13.4 Natureza jurídica da propriedade horizontal
Do artigo 1420º CC poderia entender-se que na propriedade horizontal se agrupam dois
direitos reais distintos: um direito de propriedade sobre cada uma das frações e um
direito de compropriedade sobre as partes comuns do prédio.

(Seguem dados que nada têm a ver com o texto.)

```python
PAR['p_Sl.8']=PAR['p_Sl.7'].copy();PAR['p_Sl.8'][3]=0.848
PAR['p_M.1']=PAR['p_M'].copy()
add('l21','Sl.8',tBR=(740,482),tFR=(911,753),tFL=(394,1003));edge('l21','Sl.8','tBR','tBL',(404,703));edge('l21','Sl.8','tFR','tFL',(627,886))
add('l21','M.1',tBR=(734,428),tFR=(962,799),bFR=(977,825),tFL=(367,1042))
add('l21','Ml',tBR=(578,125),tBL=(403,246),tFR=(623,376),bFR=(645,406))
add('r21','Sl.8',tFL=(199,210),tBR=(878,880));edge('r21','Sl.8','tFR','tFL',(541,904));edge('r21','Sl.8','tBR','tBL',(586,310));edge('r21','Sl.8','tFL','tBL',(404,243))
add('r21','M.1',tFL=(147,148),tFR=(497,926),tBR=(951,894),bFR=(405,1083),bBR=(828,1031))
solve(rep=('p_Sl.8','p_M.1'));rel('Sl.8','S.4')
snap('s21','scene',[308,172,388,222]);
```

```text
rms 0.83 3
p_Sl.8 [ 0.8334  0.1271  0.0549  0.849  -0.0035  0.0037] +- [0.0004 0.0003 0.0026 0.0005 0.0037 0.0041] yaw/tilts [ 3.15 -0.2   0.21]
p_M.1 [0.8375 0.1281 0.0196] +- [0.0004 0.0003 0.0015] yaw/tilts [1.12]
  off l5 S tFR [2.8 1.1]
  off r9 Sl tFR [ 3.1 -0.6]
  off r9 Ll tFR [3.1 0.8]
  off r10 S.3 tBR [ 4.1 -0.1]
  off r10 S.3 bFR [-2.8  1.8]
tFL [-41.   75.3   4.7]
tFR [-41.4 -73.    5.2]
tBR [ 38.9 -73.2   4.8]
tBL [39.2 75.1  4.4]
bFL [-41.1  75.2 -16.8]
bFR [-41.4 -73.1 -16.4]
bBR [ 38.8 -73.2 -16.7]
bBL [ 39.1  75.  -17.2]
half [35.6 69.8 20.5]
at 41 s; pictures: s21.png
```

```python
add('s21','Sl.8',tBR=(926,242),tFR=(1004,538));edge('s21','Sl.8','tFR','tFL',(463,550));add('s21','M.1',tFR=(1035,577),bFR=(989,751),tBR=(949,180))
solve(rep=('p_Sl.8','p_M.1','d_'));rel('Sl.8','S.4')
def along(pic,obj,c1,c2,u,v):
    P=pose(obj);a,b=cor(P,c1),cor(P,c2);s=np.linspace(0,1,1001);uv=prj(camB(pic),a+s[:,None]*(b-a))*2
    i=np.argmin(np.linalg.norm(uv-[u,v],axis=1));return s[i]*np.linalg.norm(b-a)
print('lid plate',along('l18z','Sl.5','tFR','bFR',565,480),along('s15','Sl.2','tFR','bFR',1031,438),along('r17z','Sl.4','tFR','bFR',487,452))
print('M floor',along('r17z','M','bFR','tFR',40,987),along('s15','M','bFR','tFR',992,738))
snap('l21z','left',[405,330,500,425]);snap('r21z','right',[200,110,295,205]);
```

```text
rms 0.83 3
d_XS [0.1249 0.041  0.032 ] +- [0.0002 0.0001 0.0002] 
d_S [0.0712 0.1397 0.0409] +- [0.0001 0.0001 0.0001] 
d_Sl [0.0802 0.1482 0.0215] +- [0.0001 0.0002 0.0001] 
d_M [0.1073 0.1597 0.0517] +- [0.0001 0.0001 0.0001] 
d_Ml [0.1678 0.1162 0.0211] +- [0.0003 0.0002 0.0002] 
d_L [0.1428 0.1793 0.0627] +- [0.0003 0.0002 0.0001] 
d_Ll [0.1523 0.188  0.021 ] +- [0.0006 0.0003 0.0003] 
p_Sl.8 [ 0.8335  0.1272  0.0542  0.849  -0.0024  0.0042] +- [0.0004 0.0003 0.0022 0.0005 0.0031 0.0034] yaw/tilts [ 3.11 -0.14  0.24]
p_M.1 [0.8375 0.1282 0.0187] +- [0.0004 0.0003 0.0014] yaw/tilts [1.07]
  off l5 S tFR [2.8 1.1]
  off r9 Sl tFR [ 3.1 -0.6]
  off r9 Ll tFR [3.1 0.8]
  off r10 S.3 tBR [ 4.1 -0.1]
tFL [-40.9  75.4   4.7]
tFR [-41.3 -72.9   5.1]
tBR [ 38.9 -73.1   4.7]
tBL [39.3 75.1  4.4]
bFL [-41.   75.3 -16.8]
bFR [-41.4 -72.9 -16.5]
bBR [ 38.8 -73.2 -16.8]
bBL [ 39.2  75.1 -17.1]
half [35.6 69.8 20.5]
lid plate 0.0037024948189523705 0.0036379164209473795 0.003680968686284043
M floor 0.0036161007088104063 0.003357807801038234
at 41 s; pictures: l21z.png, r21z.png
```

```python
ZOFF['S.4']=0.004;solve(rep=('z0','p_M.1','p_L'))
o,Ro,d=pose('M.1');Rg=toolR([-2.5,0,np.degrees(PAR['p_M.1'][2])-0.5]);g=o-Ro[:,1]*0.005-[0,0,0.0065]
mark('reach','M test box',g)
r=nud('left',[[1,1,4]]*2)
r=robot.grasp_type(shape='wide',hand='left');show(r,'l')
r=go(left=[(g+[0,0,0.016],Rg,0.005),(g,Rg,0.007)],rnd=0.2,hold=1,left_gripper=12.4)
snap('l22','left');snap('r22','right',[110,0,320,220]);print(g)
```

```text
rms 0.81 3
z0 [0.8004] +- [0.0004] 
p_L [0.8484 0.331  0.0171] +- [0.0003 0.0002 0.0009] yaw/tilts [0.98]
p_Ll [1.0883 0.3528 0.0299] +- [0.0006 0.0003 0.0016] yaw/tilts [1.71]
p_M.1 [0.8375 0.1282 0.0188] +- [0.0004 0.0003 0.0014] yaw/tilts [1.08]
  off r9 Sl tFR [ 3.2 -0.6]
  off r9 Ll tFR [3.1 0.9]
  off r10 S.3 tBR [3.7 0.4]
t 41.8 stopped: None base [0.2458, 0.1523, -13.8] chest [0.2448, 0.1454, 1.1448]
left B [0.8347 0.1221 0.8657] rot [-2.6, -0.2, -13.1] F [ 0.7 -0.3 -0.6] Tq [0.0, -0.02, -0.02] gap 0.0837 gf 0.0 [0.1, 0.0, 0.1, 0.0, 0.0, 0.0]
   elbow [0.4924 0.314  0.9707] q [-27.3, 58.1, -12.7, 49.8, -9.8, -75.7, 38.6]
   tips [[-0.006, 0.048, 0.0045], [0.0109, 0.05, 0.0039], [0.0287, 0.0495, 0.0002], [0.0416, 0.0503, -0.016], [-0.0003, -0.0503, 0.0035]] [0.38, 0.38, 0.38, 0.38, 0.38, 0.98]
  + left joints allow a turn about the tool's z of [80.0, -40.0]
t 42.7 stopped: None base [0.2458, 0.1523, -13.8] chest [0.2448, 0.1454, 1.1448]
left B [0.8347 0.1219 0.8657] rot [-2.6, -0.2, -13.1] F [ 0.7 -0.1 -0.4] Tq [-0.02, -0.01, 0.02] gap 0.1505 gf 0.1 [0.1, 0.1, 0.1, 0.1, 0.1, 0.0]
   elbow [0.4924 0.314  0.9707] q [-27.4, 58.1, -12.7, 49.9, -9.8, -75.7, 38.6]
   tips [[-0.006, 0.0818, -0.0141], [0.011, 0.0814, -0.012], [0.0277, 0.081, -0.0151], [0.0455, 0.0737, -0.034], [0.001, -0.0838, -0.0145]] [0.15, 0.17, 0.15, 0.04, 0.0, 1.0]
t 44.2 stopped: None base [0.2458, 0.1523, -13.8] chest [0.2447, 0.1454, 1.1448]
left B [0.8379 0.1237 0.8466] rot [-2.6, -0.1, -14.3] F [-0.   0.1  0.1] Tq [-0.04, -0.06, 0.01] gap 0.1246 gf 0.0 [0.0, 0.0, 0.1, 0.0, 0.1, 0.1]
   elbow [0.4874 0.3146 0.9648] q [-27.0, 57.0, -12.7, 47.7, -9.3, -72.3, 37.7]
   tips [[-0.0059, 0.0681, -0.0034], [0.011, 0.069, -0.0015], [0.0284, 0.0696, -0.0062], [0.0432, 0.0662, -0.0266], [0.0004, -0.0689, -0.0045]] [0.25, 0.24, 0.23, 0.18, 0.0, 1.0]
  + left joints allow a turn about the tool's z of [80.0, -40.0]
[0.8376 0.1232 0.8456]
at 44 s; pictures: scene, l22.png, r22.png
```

No entanto, a propriedade
horizontal é mais do que o mero agrupamento destes dois direitos, tratando-se de um
tipo autónomo de direito real com um objeto complexo que ultrapassa a aplicação pura e
simples dos regimes da propriedade (1) e da compropriedade (2):
1) Quanto ao direito sobre as frações autónomas, em comparação com a propriedade:
1. O direito sobre as frações autónomas está sujeito a restrições que não existem para
a propriedade em geral (1422º, n. 2, 3 e 4 CC).
2. O direito sobre as frações autónomas pode ser afetado por uma deliberação
maioritária dos condóminos, em caso de destruição total ou parcial do edifício (1428º
CC).
2) Quanto ao direito sobre as partes comuns, em comparação com a compropriedade:
1. A administração das partes comuns do prédio compete à assembleia dos
condóminos e a um administrador (1430º e ss. CC).
2. Os condóminos não podem renunciar à parte comum como meio de se
desonerarem das despesas necessárias à sua conservação ou fruição (1420º, n. 2 CC).
3. Os condóminos não gozam do direito de preferência na alienação de frações nem
do direito de pedir a divisão das partes comuns (1423º CC).